Eine klinische Studie an der Medizinischen Hochschule Hannover (Deutschland), die in der aktuellen Ausgabe der Zeitschrift Pharmacopsychiatry veröffentlicht wurde, hat gezeigt, dass eine Einzeldosis THC Symptome des Tourette-Syndroms reduziert.

Unter der Leitung von Dr. Kirsten Müller-Vahl erhielten 12 erwachsene TS-Patienten 5, 7,5 oder 10 mg THC in einem doppel-blinden, plazebo- und kreuzkontrollierten Design. Die Patienten nahmen an zwei Tagen, die durch 4 Wochen getrennt waren, bevor sie die andere Behandlung erhielten, entweder zuerst eine Einzeldosis orales THC oder zuerst ein Plazebo.

THC verursachte eine signifikante Verbesserung der Symptome. Am Ende der Studie beurteilten neun Patienten den THC-Behandlungstag insgesamt positiver als den Plazebo-Tag. Drei Patienten erlebten den Plazebo-Tag positiver. Es traten keine schwerwiegenden Nebenwirkungen auf. Der Blutdruck und der Puls veränderten sich nicht signifikant. Fünf Patienten erlebten leichte Nebenwirkungen, die 1 bis 6 Stunden anhielten. Es gab eine signifikante Korrelation zwischen der Verbesserung der Tics and der maximalen Konzentration von 11-OH-THC im Blutplasma.

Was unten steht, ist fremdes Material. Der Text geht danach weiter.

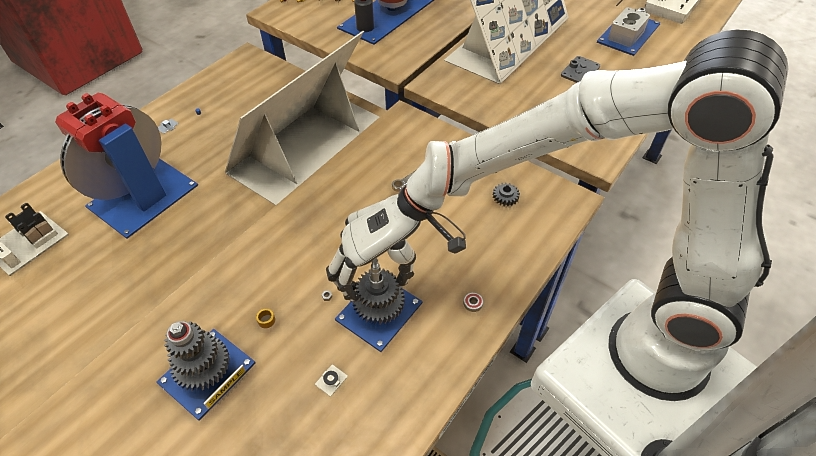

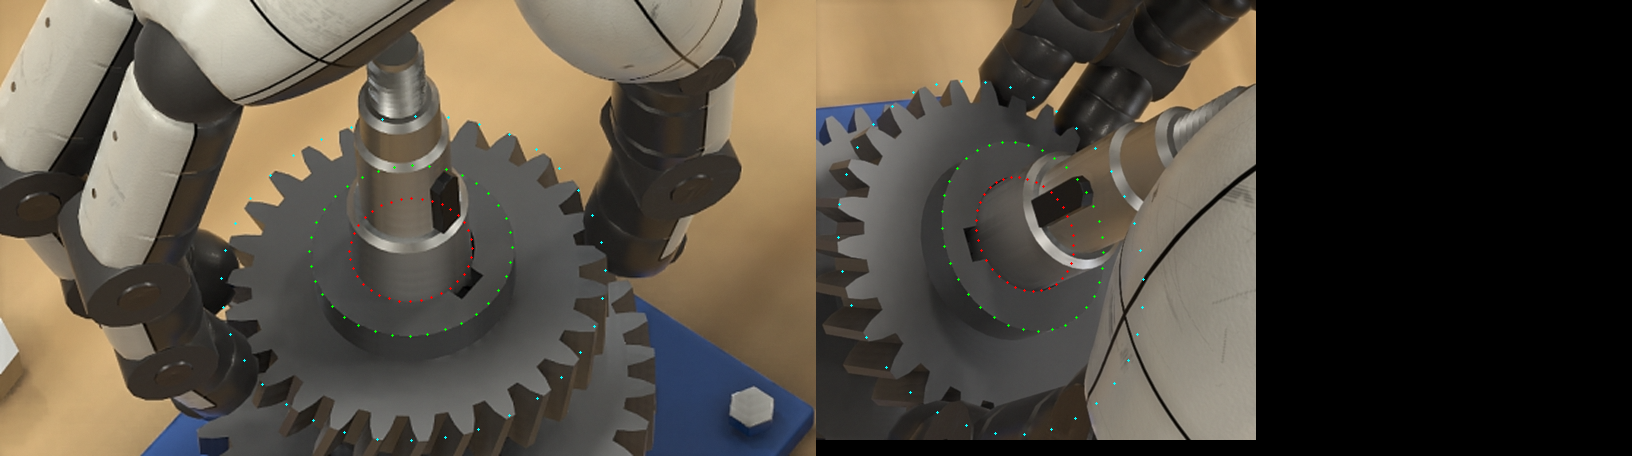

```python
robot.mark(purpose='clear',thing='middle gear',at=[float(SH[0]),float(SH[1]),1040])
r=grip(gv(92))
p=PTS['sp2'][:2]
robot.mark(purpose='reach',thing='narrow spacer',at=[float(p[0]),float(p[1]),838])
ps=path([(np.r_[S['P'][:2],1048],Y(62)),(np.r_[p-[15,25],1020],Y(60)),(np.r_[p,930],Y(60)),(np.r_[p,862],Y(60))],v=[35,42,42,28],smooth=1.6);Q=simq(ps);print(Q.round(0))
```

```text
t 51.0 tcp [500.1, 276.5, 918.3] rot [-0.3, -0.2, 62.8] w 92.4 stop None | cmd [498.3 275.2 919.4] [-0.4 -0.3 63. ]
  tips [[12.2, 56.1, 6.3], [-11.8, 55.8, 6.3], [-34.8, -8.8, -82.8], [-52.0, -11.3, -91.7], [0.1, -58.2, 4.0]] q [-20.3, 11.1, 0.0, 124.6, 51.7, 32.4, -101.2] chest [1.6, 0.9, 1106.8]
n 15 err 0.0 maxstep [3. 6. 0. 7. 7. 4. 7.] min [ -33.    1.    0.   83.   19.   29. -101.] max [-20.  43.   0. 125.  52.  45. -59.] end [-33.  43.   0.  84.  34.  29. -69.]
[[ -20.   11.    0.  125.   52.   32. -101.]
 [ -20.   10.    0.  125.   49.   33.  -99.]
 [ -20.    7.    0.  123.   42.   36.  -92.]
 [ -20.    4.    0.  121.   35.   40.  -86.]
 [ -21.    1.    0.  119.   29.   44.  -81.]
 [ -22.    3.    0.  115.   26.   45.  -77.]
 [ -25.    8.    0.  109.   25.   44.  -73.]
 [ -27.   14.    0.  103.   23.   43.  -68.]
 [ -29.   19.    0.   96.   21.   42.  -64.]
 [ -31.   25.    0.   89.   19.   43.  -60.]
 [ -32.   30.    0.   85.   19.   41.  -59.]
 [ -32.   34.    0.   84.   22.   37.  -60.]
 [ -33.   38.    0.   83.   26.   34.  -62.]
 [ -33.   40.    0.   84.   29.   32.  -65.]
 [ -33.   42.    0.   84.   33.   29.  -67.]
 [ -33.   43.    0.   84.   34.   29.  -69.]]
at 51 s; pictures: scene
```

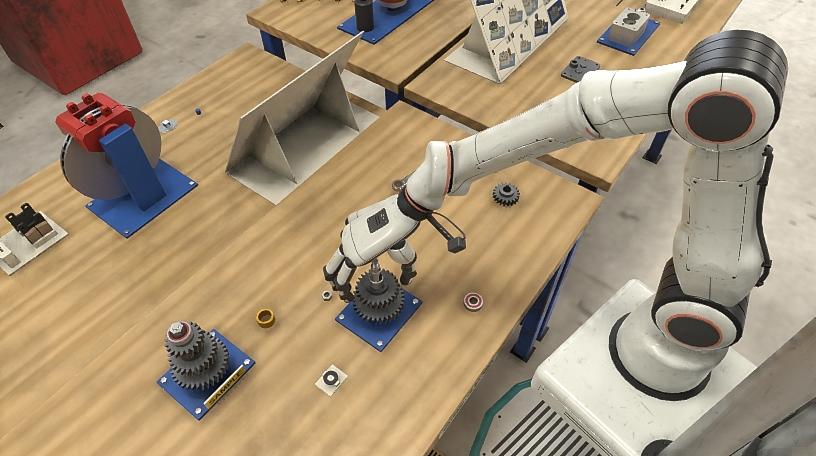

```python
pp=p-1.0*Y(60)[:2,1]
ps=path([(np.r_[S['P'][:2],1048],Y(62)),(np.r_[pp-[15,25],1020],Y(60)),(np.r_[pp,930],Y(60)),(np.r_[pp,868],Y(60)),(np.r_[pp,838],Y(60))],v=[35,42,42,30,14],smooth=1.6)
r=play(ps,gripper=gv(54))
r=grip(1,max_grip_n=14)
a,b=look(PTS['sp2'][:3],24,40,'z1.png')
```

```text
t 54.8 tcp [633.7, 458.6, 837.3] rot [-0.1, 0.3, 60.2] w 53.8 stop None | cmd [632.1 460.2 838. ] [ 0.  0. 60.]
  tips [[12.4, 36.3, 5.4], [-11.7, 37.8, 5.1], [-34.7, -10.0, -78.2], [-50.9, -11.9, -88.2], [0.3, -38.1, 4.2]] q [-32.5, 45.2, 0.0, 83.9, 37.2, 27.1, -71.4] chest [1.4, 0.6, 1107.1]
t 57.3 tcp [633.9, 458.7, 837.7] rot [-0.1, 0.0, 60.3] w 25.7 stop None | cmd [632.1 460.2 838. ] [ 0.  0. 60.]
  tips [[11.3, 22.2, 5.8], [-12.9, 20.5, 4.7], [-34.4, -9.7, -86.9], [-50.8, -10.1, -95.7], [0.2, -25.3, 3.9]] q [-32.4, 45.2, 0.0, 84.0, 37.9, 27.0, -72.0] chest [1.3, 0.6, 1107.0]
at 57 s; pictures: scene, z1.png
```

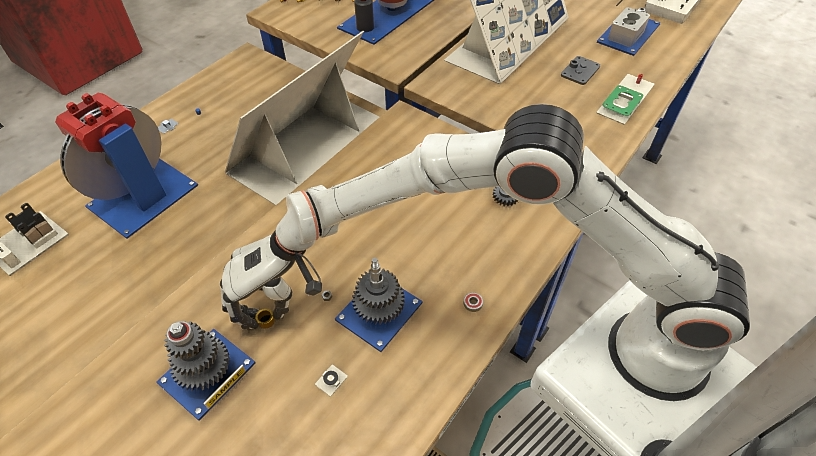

Das Gilles de la Tourette-Syndrom (Tourette-Syndrom, TS) ist eine komplexe neurologische Störung, die durch mehrere motorische Tics (plötzliche Bewegungen) und eine oder mehrere vokale Tics charakterisiert ist. Eine weitere sechswöchige Studie mit 24 Patienten, die inzwischen abgeschlossen wurde, bestätigt die Ergebnisse dieser früheren Studie.

(Quellen: Müller-Vahl K, et al. Treatment of Tourette-Syndrome with delta-9-tetrahydrocannabinol (THC): a randomized crossover trial. Pharmacopsychiatry, April 2002. Persönliche Mitteilung von Kirsten Müller-Vahl)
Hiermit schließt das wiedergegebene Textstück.